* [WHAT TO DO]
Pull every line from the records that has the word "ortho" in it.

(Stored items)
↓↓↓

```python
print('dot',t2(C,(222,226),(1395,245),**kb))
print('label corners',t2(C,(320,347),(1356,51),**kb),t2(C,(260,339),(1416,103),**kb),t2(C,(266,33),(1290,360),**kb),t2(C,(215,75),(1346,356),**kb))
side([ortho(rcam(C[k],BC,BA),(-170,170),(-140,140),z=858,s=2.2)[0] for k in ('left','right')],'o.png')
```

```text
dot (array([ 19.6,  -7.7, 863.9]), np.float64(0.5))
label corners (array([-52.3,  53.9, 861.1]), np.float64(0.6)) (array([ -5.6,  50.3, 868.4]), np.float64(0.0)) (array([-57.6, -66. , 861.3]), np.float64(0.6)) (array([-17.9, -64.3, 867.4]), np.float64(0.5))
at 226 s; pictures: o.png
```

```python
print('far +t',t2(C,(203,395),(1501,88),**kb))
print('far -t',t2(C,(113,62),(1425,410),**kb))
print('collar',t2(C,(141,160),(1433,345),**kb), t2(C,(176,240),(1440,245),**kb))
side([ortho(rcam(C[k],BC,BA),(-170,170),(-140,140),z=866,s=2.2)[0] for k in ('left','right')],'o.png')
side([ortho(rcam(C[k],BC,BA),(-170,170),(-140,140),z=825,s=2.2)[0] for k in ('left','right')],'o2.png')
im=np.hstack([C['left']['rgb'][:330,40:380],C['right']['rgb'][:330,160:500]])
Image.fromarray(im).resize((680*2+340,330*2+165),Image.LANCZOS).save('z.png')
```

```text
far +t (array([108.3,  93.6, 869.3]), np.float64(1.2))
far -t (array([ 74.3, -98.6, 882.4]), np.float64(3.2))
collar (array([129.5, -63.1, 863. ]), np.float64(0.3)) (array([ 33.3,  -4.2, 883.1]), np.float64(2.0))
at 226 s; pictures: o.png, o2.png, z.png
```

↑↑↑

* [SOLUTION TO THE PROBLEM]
side([ortho(rcam(C[k],BC,BA),(-170,170),(-140,140),z=858,s=2.2)[0] for k in ('left','right')],'o.png')
side([ortho(rcam(C[k],BC,BA),(-170,170),(-140,140),z=866,s=2.2)[0] for k in ('left','right')],'o.png')
side([ortho(rcam(C[k],BC,BA),(-170,170),(-140,140),z=825,s=2.2)[0] for k in ('left','right')],'o2.png')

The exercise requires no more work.